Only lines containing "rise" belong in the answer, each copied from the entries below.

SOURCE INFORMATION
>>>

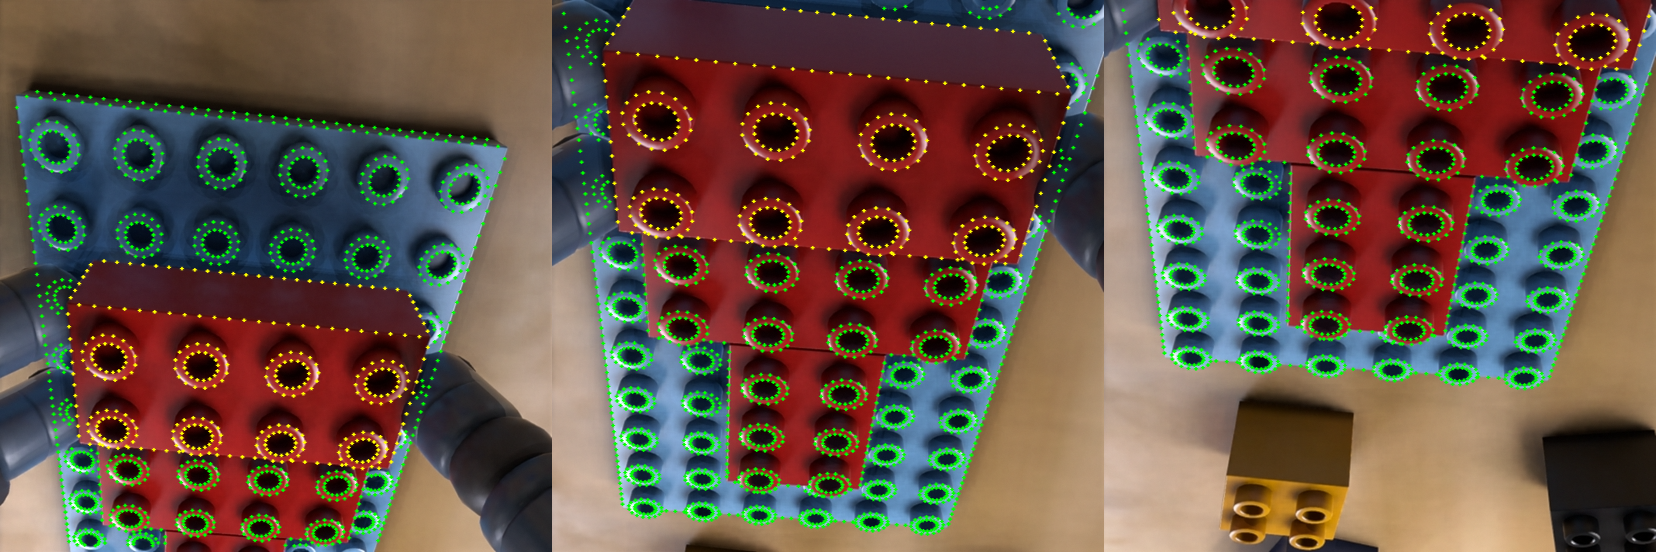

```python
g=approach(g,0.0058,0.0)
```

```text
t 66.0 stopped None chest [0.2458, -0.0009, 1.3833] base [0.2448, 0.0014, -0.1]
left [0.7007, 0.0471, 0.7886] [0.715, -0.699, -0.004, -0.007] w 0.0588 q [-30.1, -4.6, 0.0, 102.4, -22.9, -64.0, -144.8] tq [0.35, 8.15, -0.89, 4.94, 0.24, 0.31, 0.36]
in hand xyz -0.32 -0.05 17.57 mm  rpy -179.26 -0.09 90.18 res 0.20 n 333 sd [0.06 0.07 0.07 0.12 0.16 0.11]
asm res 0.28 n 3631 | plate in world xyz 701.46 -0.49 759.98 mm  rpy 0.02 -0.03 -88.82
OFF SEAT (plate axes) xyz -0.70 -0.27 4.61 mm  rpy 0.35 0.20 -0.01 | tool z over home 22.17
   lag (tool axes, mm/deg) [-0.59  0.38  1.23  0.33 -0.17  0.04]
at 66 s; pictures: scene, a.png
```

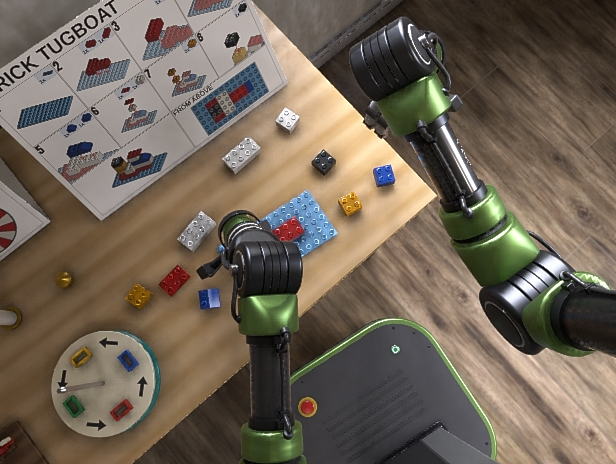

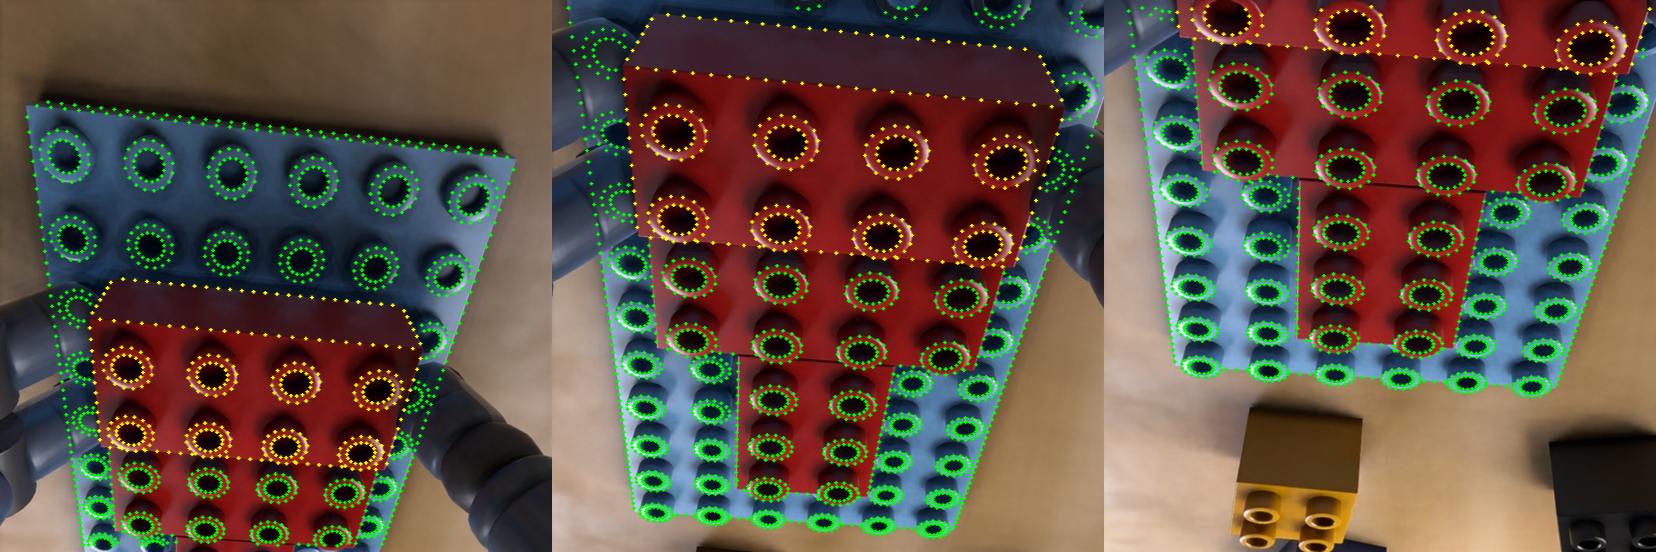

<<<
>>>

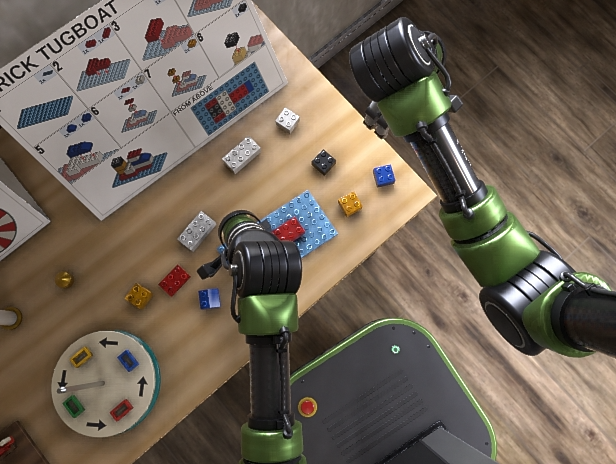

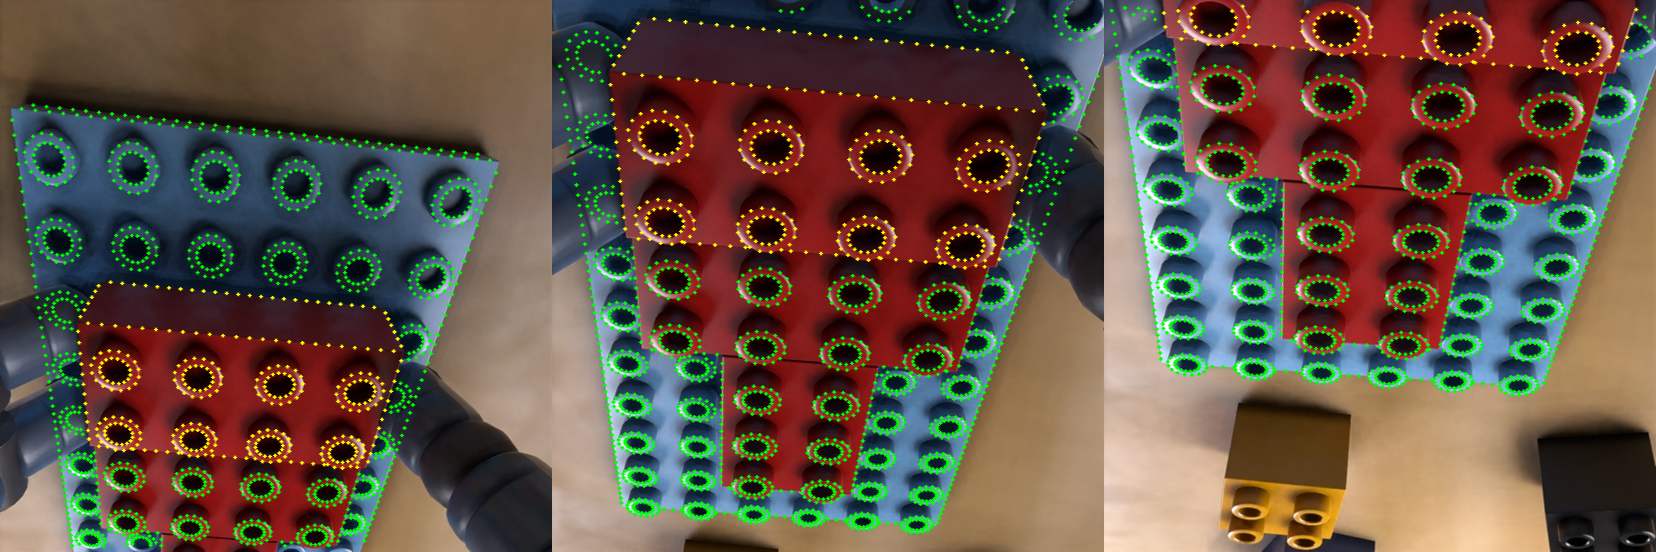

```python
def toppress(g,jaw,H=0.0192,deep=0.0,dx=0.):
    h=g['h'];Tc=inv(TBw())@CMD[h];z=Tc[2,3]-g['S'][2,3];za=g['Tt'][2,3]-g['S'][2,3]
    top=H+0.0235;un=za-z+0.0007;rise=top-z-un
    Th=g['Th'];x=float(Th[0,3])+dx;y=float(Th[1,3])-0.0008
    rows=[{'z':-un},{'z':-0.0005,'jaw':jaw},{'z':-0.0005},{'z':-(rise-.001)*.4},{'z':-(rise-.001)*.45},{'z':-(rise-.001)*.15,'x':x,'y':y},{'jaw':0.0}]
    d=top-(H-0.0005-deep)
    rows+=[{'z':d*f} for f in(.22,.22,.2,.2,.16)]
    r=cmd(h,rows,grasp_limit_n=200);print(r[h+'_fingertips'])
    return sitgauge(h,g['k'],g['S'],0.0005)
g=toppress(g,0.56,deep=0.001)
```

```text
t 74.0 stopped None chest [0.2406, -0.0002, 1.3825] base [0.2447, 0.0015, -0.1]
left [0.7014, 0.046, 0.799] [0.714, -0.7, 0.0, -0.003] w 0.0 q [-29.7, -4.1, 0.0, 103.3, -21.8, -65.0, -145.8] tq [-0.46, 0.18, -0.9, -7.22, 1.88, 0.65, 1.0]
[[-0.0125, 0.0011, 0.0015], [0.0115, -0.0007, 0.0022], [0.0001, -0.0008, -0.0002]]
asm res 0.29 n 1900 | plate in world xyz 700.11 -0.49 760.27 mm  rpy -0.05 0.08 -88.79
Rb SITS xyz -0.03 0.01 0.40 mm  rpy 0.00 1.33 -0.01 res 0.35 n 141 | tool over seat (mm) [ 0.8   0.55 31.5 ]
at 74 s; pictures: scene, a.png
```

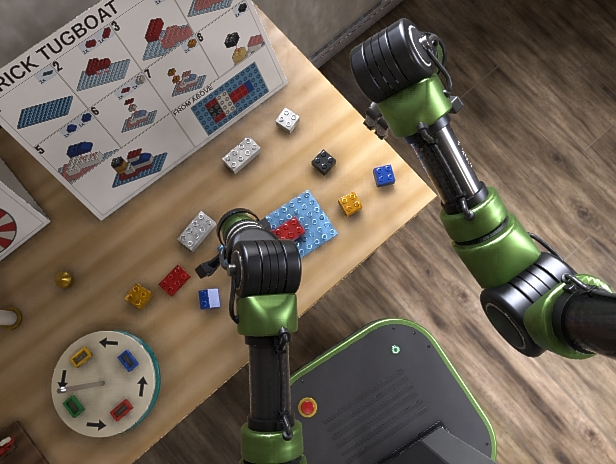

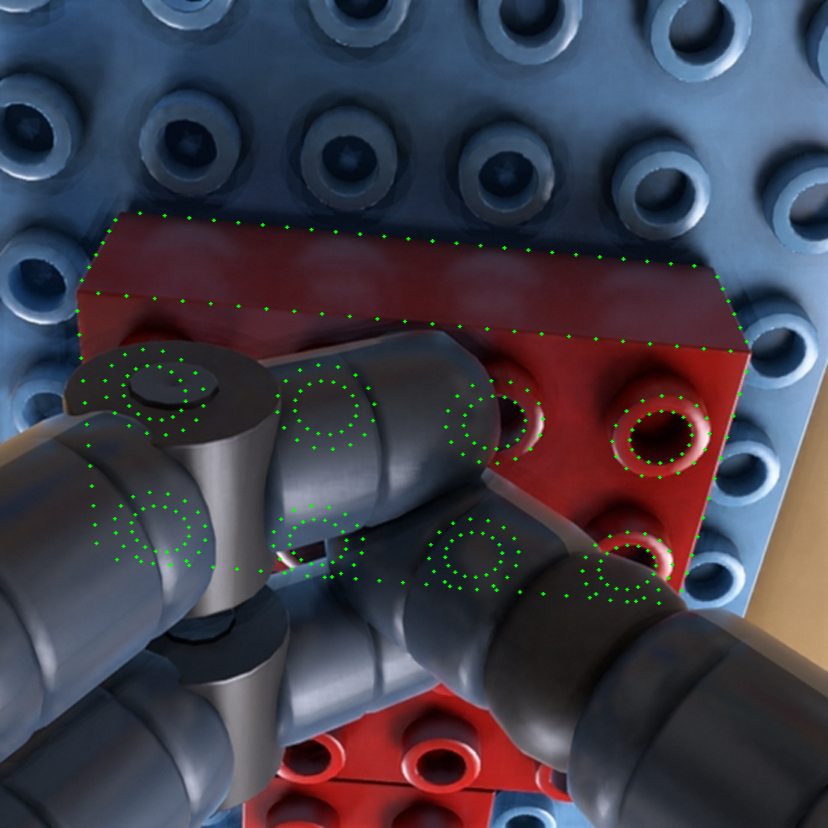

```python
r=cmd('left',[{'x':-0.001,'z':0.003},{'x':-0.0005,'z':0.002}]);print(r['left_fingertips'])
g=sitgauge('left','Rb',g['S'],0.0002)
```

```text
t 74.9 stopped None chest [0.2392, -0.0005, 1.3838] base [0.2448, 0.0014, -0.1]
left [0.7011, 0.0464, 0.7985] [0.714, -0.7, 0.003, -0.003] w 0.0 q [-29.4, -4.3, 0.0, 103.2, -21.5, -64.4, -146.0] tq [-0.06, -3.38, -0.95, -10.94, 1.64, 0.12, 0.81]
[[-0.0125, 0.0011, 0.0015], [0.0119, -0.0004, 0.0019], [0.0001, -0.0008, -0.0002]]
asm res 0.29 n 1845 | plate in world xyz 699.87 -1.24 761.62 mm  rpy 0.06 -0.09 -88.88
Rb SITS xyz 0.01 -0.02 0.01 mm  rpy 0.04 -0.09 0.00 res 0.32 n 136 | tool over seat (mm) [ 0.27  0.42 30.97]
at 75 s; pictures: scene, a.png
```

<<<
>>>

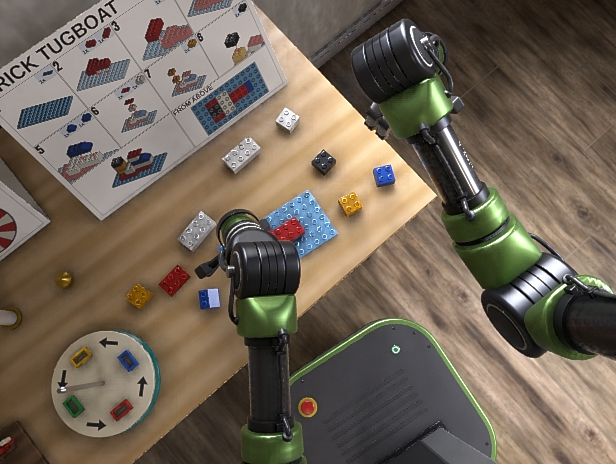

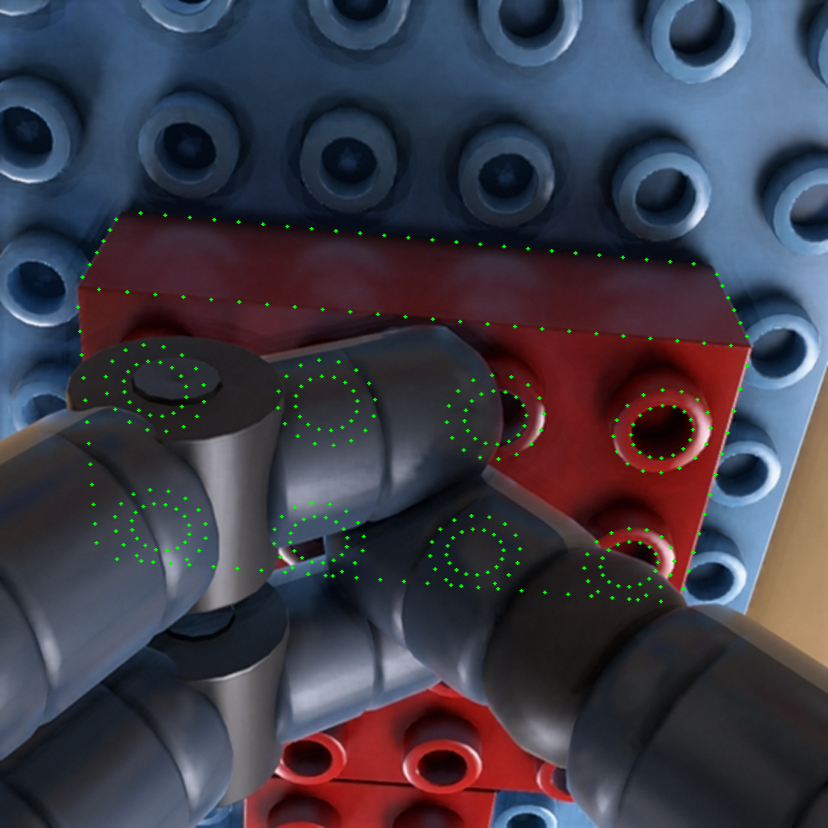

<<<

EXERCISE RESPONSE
    top=H+0.0235;un=za-z+0.0007;rise=top-z-un
    rows=[{'z':-un},{'z':-0.0005,'jaw':jaw},{'z':-0.0005},{'z':-(rise-.001)*.4},{'z':-(rise-.001)*.45},{'z':-(rise-.001)*.15,'x':x,'y':y},{'jaw':0.0}]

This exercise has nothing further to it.